Sarah Akers - Wells Fargo Securities, LLC, Research Division
Perfect. And then should we think about the 1.2% customer growth rate, if I heard it correctly, as a good proxy for weather normalized sales growth in the quarter?
Or did changes in usage push that up or down for...
J. LaMont Keen
I would say that's just the -- on a more normalized basis, that number would be less than 1.2%.
Operator
[Operator Instructions] And we have a question from the line of Paul Ridzon of KeyBanc.
Paul T. Ridzon - KeyBanc Capital Markets Inc., Research Division
Just your kind of bullish comments on growth. How are we thinking about the potential to adopt a sister next to Langley at this point?
Darrel T. Anderson
Sorry, Paul, I didn't catch all that. Can you...
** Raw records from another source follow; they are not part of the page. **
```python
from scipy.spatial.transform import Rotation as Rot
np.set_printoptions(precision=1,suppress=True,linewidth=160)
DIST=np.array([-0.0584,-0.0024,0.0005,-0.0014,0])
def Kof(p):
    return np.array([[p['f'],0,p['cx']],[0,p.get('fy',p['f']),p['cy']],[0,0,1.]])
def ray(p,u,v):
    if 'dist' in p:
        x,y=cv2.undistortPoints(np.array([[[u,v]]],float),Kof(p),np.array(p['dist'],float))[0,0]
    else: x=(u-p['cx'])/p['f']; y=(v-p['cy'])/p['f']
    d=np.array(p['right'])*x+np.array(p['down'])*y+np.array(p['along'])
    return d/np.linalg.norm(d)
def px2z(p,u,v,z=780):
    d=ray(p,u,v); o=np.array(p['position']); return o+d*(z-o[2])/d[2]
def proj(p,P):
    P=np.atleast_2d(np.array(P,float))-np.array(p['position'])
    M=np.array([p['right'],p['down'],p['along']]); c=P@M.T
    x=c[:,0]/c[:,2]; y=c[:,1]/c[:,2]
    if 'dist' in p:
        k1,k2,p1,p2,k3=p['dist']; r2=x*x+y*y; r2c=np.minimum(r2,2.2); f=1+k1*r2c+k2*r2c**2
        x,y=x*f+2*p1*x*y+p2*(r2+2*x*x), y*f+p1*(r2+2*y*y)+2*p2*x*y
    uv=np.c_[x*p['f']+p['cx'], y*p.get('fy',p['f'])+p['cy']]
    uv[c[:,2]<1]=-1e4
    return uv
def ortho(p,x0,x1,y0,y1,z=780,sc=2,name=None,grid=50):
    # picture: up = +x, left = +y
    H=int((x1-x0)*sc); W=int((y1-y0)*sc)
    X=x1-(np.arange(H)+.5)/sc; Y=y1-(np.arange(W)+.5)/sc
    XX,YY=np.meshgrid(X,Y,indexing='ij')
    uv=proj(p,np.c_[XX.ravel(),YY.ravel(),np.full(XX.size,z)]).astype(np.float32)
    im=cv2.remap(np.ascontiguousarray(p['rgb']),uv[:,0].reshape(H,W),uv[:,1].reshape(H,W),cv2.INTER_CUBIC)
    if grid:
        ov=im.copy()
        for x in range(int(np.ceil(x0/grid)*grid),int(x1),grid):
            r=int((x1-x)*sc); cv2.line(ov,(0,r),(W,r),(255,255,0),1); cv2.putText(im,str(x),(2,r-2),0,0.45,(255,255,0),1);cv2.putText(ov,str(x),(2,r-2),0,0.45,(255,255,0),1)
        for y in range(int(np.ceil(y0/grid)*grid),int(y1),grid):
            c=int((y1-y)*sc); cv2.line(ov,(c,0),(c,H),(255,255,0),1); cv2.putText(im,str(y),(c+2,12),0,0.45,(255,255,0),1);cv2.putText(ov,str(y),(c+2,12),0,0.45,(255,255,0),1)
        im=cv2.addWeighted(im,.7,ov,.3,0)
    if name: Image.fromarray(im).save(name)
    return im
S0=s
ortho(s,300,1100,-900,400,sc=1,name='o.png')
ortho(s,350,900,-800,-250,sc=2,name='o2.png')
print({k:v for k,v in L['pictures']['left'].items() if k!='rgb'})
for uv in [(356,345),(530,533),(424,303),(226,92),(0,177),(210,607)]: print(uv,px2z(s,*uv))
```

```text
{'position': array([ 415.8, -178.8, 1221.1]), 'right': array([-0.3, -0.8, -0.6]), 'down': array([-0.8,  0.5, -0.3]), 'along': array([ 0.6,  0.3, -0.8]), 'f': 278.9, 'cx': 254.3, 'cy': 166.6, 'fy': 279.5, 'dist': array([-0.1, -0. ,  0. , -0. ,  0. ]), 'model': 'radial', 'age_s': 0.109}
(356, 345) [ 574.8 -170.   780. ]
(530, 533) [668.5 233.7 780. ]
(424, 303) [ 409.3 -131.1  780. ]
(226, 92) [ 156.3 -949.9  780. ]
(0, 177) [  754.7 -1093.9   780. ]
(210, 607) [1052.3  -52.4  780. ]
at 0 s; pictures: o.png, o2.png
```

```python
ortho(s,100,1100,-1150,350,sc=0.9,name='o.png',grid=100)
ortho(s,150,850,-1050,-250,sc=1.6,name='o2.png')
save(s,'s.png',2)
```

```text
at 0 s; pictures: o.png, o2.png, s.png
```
Paul T. Ridzon - KeyBanc Capital Markets Inc., Research Division
Your pretty positive commentary around the growth that you're seeing, when do you think you might be thinking about adding another generation resource?
Darrel T. Anderson
I think that will be a consideration as we continue to evaluate our IRPs. And again, I don't want to comment in front of the filing of our June IRP at this point, but I think that will continue to be an option.
Operator
That concludes the question-and-answer session for today. Mr.
Anderson, I will turn the conference back to you. Thank you.
Darrel T. Anderson
We would like to kind of thank everybody for participating on our call this afternoon and your continued interest in our company. And have a great afternoon.
Darrel T. Anderson
Thank you.
Operator
Thank you. That concludes today's conference.
Thank you for your participation. Have a great day.